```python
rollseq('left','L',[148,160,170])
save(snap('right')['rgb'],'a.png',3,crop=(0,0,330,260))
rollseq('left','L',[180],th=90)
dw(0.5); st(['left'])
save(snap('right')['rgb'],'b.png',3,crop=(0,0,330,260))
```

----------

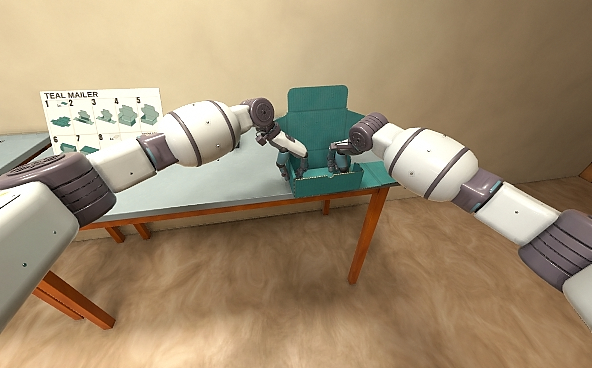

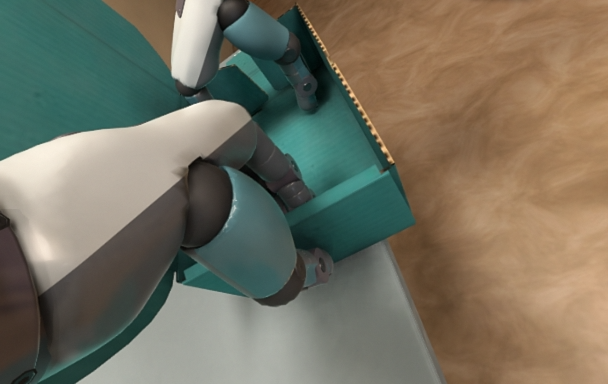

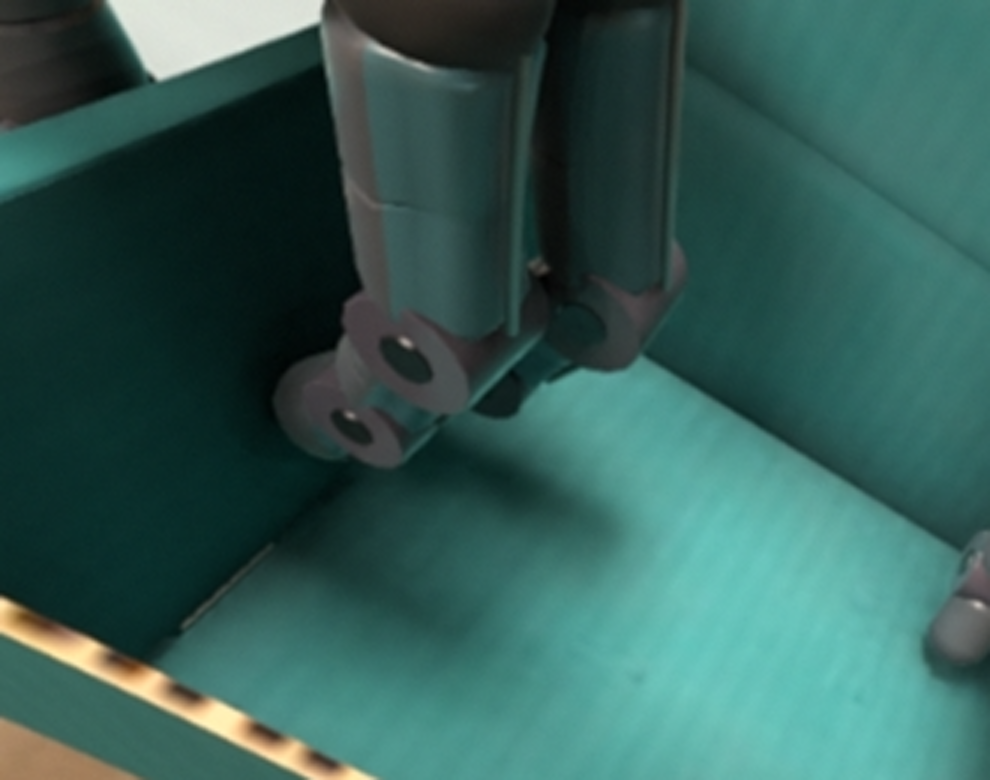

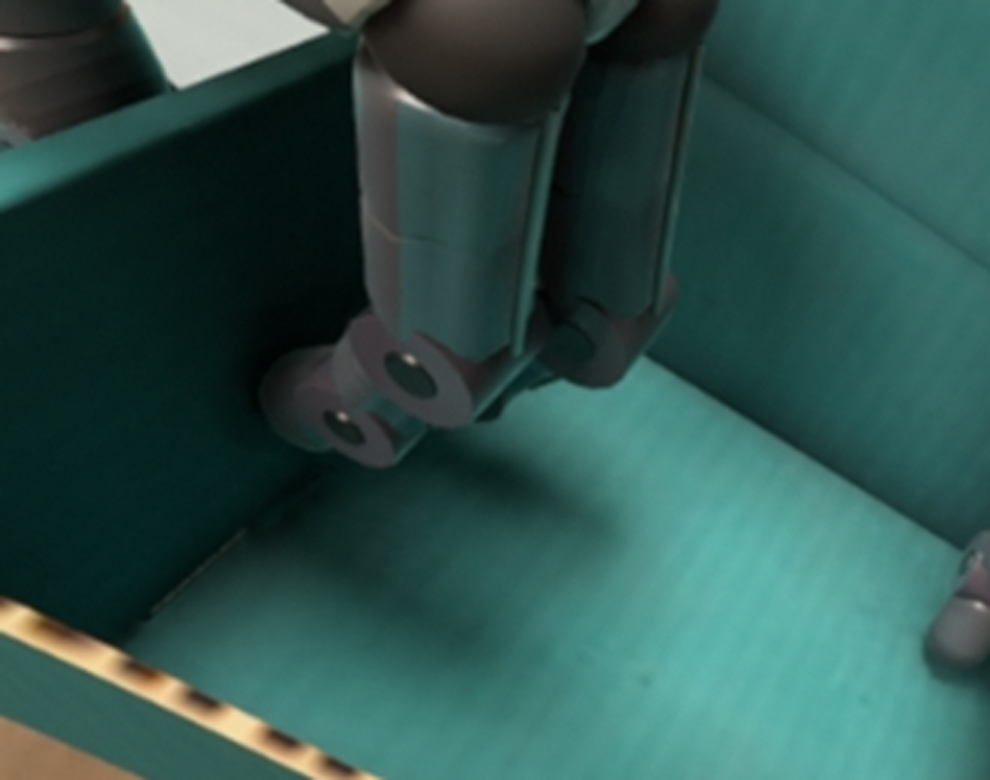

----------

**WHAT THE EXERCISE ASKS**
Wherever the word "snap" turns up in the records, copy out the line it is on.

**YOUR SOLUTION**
save(snap('right')['rgb'],'a.png',3,crop=(0,0,330,260))
save(snap('right')['rgb'],'b.png',3,crop=(0,0,330,260))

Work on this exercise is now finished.